The glass came looking half-clean and the finger was still there. She let go for a moment and pulled out a Casera bottle and put it alongside the glass for me to pour. I poured myself a big cool ‘clara’, drank it and made another while she looked on.
“Been asleep on the floor in there” she said pointing towards the door where she had appeared from.
The beer still made my head feel light I needed something to eat to soak up the alcohol but what. Anadvert for ice cream hung from the wall behind me, I caught site of it as I shifted on my barstool. ‘Ice cream should be in a fridge and hygienic,’ it was worth a try.
“Have you got any of them” I said pointing “be nice and cool, it’s so hot today.”
“Yes I’ve got some, come and choose the one you’d like” and she led me through the darkened doorway into the shuttered back room and past her blanket on the floor.
“That’s where I was when you came in” she said as she lifted the lid of a big freezer.
“That one or this one” she said holding up the different ice creams, the cones completely foil wrapped I noticed
“Oh any one” I said so pleased they were in paper. I got my ice cream and returned to the bar where I finished my clara and paid her what I thought was a very small amount for my beer lemonade and ice-cream, so unwrapping my prize stepped out into the hot sun again. I felt rejuvenated but still had withdrawal symptoms for not finding a coffee. I would get one in the next village I promised myself.
The next village was miles away and by the time I got there I was very tired again. The monastery and albergue seemed over the other side of the village and every time I asked I was told they didn’t know how far it was.
“Maybe two to four kilometres, could be, I don’t really know” was a typical reply.
I found a bar and went in. Two children seemed to be in charge.
“A large white coffee” I asked in Spanish
“No coffee” said the oldest child.
Grandpa appeared from a door at the rear.
“No coffee” he confirmed.
Devastated I ordered a beer to cry in and swigged it down, paid and left. This was unheard of, ‘Two bars miles apart and no coffee! I’m in Spain! It’s gone to the dogs since I left twenty years ago,’ I said to myself as I plodded off through the village. I came out into the country again walking through thick woods with still no sign of the monastery, and I would not find it until much later and back on hard road again.
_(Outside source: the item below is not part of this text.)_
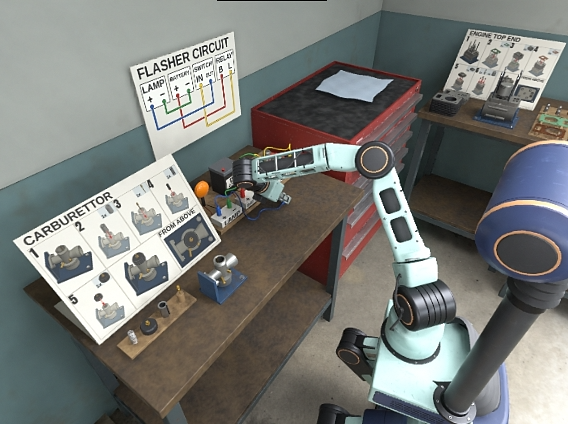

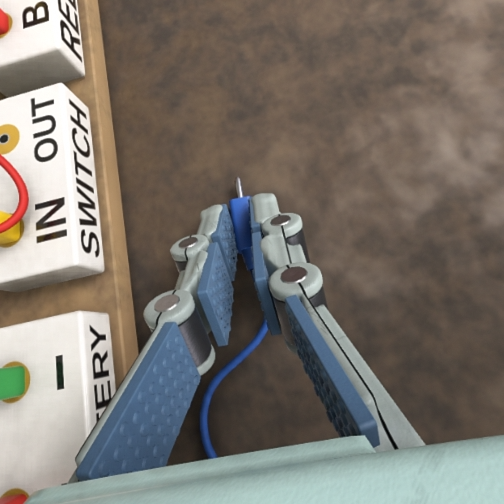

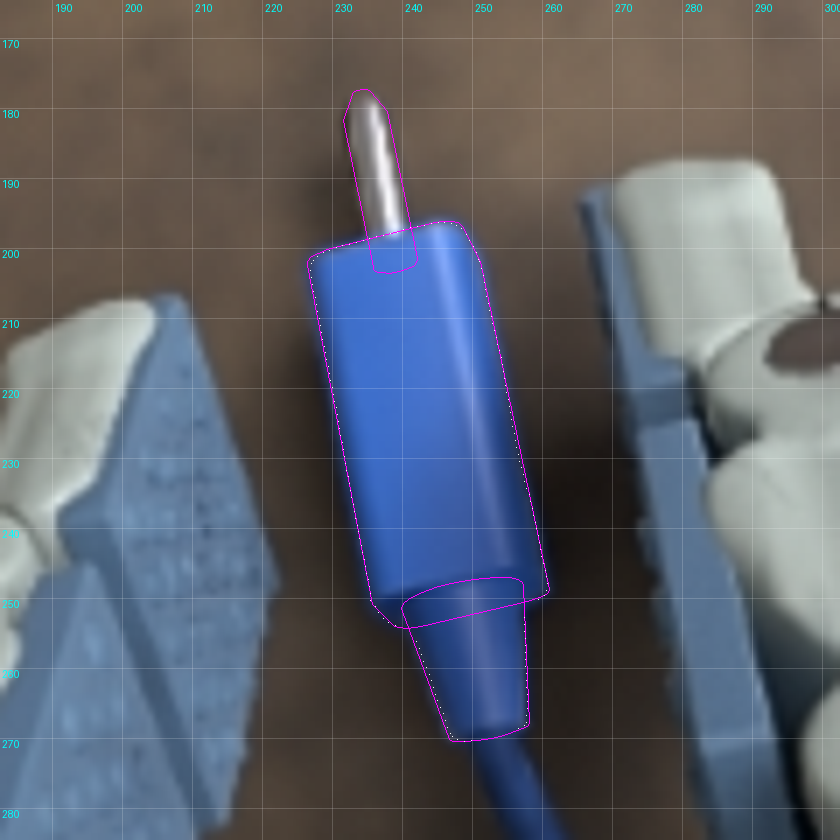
I came down a valley and passed a peaceful looking scene, a lake with two rowboats and fishermen casting their lines. As I looked I remembered my lost walking poles that made into a fishing rod, then I saw two towers in the distance. Now I came into Sobrado de Monxes and asked where I had to go. There was a big high stone wall on the left and houses to the right.
“Through the arch and round to the left” I was told.
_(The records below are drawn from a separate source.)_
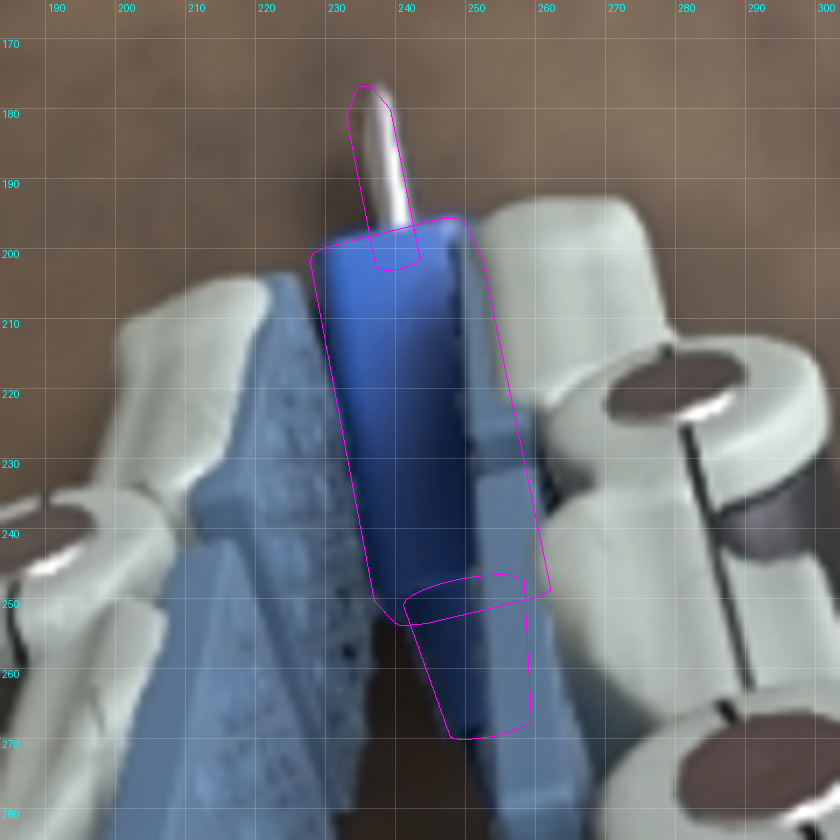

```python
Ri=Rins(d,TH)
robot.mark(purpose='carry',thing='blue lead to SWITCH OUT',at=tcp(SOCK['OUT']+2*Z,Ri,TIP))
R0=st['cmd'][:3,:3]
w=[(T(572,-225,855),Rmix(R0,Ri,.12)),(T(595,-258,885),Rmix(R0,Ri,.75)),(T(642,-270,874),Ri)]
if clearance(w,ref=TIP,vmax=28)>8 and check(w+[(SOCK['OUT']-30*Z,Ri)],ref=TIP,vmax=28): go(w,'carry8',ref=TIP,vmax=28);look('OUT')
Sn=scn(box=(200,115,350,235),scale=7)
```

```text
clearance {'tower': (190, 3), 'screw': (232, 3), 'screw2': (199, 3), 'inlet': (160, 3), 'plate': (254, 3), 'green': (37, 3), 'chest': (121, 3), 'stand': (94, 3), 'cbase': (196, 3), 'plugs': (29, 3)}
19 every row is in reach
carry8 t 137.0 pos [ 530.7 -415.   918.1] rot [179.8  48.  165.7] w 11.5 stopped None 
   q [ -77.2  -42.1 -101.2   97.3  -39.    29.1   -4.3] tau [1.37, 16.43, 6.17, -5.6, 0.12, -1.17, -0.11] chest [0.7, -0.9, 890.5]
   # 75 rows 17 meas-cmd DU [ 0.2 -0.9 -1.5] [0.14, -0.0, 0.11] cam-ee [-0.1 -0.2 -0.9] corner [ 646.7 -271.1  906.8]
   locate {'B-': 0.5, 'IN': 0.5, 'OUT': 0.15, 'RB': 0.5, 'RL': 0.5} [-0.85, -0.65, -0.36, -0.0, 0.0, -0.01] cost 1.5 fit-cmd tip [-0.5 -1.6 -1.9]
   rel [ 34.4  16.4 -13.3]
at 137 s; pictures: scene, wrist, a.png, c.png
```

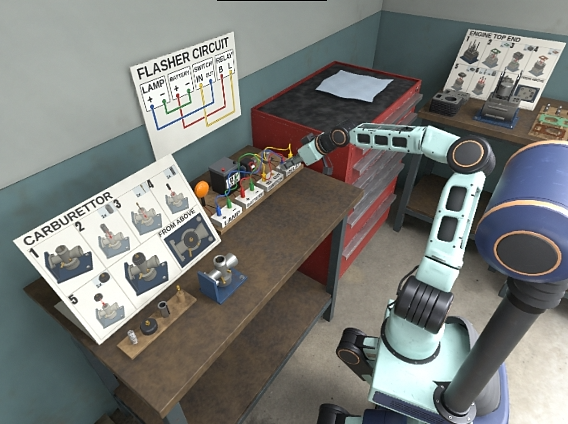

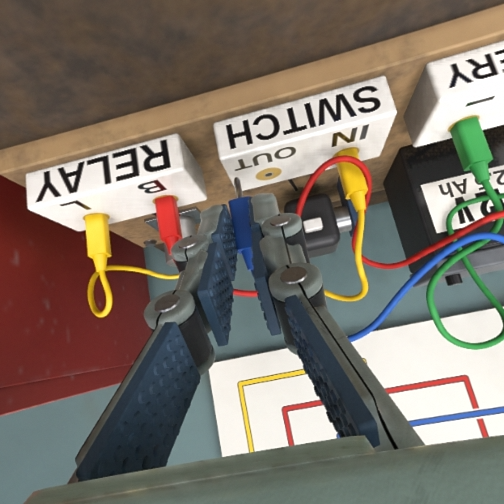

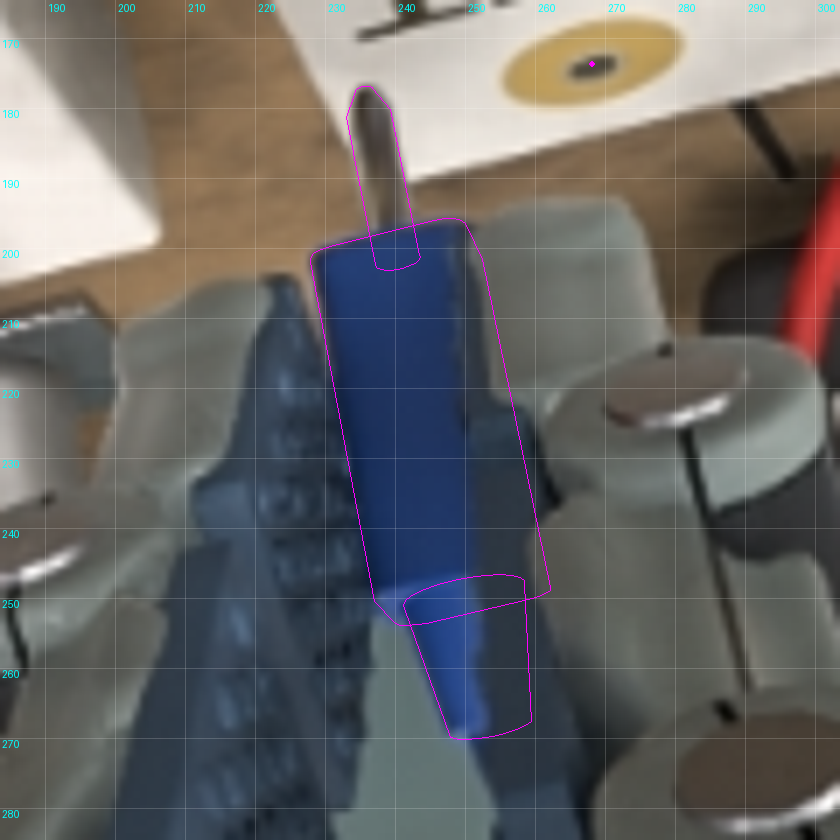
This I did and came into the big Plaza and a bus was loading tourists by the arched entranceway into the monastery. I pushed my way through, with people staring at a peregrino in some distress, exhausted as he arrived after some forty-seven kilometres I later calculated it to be. You can imagine I was heavily dependent on my two sticks as I came up the magnificent entrance and the Spanish couple I had befriended last night shouted encouragement to me as I came on and told me where to go.
I entered the big doors into a office reception room and there were the smiling faces of Marie and Cathy and three Spanish men. They helped me dump my pack and one man stamped the carnet. Cathy and Marie kindly said they would show me the dorm.
We went through and came into a patio or cloister then under the arches and through another door on one side. This led into the dormitory, where a row of good solid looking bunk beds were down the left side of the big room. The Spanish couple had taken the first two lower bunks, then further down there was Marie and Cathy’s and I took the second to end one. All of us had taken the lower bunks. It was a fairly dark room with very subdued lighting but after a while I got time to look round a little more. I noticed the wall behind the beds was made of beautiful stone work, and behind each bed was a stone arch forming a recessed trough at about waist high, inside each recess was a slab dished like a bowl. We were in fact sleeping in the refurbished stables. Each was a horse-feeding trough.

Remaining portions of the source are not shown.